The University of Hong Kong announced Tuesday a research result
saying that quarantine and medical treatment can largely reduce
primary symptomatic attack rate of influenza.
A research team from the Medicine School of the university has
developed a mathematical model of influenza transmission within and
between households to estimate the expected reduction in primary
attack rates for different household-based interventions.
Based on a range of parameters such as the distribution of
household sizes, epidemiological data from Hong Kong and some other
data, the model was used to calculate the effects of interventions
on the spread of pandemic influenza, including: household-based
quarantine; isolation of actively infected individuals outside the
household; targeted use of anti-virals.
Researchers found that even if only 50 percent of the population
were to comply with public health interventions, the proportion
infected during the first year of an influenza pandemic could be
substantially reduced by a combination of household-based
quarantine, isolation of infected individuals outside the
household, and targeted use of anti-virals.
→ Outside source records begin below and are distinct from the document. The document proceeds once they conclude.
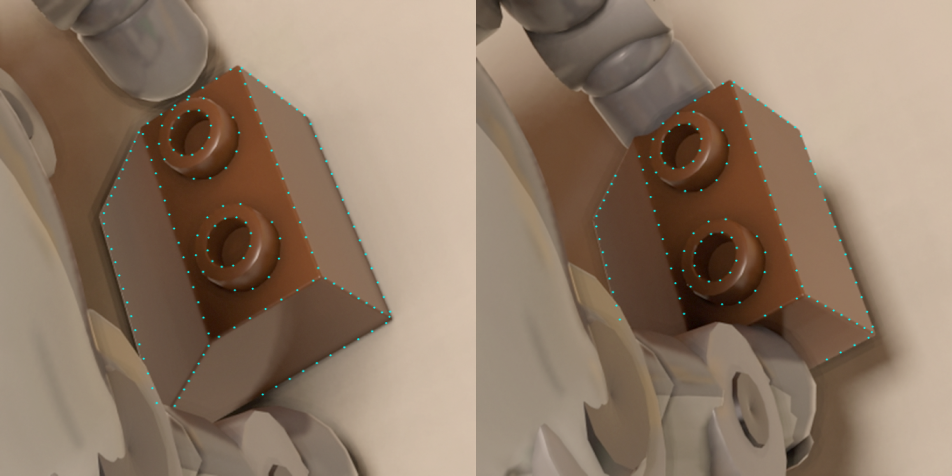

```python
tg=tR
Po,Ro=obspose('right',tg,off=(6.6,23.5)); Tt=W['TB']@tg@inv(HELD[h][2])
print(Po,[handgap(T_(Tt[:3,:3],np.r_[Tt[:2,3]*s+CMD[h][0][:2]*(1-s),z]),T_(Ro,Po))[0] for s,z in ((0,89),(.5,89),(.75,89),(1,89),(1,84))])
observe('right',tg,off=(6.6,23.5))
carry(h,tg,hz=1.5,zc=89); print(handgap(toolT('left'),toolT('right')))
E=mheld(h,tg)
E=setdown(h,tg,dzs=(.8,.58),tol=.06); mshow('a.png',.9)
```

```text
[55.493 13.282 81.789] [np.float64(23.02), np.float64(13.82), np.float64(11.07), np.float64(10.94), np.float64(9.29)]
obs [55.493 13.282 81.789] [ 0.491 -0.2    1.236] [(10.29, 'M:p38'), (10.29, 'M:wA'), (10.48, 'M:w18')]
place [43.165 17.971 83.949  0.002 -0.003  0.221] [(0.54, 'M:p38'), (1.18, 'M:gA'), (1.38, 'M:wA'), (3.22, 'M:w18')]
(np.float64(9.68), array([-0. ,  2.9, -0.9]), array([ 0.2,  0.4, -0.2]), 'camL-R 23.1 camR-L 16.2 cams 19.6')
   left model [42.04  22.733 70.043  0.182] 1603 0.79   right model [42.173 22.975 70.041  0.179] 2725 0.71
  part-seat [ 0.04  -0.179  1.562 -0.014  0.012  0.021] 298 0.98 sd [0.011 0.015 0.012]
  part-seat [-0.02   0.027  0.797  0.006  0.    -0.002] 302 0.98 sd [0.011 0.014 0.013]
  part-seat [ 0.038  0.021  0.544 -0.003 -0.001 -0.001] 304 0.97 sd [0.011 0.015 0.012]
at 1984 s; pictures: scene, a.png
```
Based on an influenza-associated mortality rate of 1.05 percent
among those infected with symptoms, the magnitude of the predicted
benefit of the above three interventions would be a reduction from
49 percent to 27 percent in the proportion of the population who
become ill with symptoms in the first year of the pandemic, which
would correspond to 16,000 fewer deaths in a city the size of Hong
Kong.
Anti-viral treatment appeared to be about as effective as
isolation when each was used in combination with household
quarantine, but would require stockpiling 3.9 doses of anti-viral
for each member of the population, equivalent to about 27 million
doses in total for Hong Kong.
The research has been fast tracked for expedited publication on
Tuesday in the international medical journal PLoS Medicine.